1,457 reviews25 followers
March 4, 2025
In this work David Parrott is on a mission to debunk simplistic understandings of the evolution of the European nation-state, variously captured by the aphorism that "war made the state and the state made war" on one hand, and taking too seriously the self-serving propaganda put out by absolutist governments that really bore little resemblance realities on the ground on the other. What that means here is that for all the claims about "mercenaries" being an inefficient and dangerous solution to a given government's military issues, Parrott finds that the hiring of military entrepreneurs and contractors often made the most sense for a government that had chosen or had been forced to go to war because only the contractors had the connections to mobilize the financial sinews that made effective military action possible, and this was a reality until the rise of real mass armies after the French Revolution.

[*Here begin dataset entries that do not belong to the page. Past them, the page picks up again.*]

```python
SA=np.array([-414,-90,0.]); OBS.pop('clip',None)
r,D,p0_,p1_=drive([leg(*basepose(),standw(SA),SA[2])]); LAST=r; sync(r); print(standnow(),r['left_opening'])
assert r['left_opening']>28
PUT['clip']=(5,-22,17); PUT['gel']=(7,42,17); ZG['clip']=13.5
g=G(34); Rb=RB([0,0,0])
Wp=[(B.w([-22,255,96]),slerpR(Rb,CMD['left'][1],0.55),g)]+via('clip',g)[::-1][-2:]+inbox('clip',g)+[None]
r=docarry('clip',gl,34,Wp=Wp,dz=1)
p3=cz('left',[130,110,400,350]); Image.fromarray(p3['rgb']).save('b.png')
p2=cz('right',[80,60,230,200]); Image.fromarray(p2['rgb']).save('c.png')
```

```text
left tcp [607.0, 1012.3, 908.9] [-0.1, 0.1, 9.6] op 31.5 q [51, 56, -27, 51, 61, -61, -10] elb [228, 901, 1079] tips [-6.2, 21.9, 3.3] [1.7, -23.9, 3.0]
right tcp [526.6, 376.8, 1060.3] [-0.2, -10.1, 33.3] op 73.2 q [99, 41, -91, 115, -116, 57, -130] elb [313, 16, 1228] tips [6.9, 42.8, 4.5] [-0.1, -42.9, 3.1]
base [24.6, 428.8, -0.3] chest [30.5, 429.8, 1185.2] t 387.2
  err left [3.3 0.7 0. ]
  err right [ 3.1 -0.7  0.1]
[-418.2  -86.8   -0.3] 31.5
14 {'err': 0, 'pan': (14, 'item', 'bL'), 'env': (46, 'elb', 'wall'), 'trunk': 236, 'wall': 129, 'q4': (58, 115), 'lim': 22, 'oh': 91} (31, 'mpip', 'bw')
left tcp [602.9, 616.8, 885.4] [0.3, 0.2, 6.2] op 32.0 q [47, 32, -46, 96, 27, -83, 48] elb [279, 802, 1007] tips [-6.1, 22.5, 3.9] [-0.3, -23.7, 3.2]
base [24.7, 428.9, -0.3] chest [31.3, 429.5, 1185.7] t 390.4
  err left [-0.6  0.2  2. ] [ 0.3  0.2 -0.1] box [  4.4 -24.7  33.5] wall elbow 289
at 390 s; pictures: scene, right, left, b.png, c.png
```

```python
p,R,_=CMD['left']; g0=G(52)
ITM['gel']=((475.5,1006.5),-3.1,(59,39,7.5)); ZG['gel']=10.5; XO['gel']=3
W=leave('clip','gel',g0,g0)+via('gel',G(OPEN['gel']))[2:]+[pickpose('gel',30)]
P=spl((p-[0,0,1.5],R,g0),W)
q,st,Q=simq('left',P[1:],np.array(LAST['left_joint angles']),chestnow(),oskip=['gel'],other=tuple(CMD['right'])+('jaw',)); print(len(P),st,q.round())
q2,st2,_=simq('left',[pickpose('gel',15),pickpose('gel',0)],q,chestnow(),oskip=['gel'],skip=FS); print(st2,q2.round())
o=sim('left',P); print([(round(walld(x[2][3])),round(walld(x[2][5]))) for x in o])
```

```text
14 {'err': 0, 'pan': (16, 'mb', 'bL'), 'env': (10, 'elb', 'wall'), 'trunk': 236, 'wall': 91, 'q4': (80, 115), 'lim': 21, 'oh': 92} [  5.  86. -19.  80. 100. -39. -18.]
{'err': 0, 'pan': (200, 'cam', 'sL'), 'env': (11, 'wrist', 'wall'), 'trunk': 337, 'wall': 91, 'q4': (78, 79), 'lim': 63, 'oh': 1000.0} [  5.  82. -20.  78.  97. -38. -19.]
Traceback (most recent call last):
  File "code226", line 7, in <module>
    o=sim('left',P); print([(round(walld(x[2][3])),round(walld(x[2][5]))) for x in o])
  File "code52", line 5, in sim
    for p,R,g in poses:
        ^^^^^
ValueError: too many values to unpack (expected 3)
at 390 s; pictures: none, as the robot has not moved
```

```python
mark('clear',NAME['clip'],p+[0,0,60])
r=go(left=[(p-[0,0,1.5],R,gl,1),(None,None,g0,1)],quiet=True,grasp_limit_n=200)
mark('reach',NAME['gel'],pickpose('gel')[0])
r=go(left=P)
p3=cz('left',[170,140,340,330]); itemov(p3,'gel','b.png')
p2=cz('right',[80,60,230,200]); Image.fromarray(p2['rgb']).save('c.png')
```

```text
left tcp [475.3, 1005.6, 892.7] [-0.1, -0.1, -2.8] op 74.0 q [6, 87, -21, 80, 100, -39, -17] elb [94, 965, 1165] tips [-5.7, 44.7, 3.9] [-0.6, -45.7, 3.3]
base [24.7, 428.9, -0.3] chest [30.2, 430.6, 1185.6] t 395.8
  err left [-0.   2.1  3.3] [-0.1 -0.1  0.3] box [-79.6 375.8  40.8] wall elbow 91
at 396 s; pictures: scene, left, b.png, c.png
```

As a point of contrast Parrott often turns to his previous work on how the French attempted to make war without native-born officers who were personally invested in their units, and who could depend upon their investment being recognized by the state. This made for haphazard success until the regime of Louis XIV embraced full-scale venality of the operational command structure in his army. This both recognized the monetary costs imposed on the nobility (whose wealth could not otherwise be accessed), while paying back the nobility in the coin that really mattered to them; recognition and social influence. The last section of this study is largely dedicated to examining social contracts such as these, as though the contractor generals of the Thirty Years War who raised armies as a speculative profit-making venture were gone, it doesn't mean that the military entrepreneur had disappeared with the Peace of Westphalia; it just means that the cut of their coat had changed.

While this should probably not be the first book one reads on the subject I found it very illuminating, particularly since as it appears that the era of the mass army as the expression of a nation-in-arms has ended and the military contractor has again become a viable instrument of state.

Originally written: April 25, 2019.
Profile Image for William.
126 reviews18 followers
August 30, 2012
Dr David Parrott, a Fellow and Lecturer at New College, University of Oxford, provides a revisionist study concerning private contractors or military enterprisers and their role in early modern warfare. He is known for articles on the Thirty Years War (1618-1648), the Military Revolution in Early Modern Europe, and his outstanding study Richelieu’s Army: War, Government and Society in France, 1624-1642 (2001).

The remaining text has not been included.